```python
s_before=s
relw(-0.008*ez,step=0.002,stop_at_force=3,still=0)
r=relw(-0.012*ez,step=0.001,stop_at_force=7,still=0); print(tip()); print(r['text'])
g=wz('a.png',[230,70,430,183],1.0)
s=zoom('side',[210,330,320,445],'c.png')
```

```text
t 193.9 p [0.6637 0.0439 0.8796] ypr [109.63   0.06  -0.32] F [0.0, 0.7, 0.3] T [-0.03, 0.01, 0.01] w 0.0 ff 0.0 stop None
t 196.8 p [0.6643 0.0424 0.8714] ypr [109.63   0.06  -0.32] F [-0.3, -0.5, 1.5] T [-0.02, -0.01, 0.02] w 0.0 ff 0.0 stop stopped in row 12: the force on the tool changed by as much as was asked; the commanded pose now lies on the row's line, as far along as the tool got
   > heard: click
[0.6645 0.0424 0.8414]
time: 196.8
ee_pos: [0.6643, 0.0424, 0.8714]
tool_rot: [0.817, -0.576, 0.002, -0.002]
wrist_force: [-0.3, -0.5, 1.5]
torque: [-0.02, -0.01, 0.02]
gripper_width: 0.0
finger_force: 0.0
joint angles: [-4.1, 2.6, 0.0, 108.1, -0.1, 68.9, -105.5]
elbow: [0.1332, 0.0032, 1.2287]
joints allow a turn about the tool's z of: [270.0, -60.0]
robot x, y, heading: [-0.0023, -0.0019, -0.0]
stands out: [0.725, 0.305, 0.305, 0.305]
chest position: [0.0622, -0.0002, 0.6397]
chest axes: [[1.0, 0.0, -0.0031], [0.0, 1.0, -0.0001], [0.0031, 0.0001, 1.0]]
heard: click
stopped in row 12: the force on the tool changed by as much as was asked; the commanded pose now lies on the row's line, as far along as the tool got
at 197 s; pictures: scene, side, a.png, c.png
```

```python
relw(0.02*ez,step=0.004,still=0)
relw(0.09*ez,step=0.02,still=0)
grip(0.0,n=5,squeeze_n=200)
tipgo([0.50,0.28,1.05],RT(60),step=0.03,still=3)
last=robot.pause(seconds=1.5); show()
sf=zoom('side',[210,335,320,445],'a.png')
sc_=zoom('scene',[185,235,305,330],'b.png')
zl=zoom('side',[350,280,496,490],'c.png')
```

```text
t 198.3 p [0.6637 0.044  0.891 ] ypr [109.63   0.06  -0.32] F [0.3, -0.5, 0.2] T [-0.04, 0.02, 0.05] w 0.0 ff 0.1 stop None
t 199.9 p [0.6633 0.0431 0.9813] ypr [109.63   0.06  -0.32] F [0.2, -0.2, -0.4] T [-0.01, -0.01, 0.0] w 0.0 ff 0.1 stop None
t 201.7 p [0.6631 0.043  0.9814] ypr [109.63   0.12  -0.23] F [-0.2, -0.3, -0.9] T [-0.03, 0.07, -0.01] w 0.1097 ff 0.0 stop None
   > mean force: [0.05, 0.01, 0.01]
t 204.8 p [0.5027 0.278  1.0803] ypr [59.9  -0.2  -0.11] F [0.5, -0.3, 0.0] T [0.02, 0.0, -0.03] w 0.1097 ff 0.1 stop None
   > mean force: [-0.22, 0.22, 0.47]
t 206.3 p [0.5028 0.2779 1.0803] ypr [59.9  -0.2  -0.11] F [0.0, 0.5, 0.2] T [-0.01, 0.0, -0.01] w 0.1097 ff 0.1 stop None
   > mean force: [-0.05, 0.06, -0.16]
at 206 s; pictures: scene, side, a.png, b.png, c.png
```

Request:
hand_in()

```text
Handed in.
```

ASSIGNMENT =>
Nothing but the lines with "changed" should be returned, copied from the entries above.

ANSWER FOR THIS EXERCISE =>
t 196.8 p [0.6643 0.0424 0.8714] ypr [109.63   0.06  -0.32] F [-0.3, -0.5, 1.5] T [-0.02, -0.01, 0.02] w 0.0 ff 0.0 stop stopped in row 12: the force on the tool changed by as much as was asked; the commanded pose now lies on the row's line, as far along as the tool got
stopped in row 12: the force on the tool changed by as much as was asked; the commanded pose now lies on the row's line, as far along as the tool got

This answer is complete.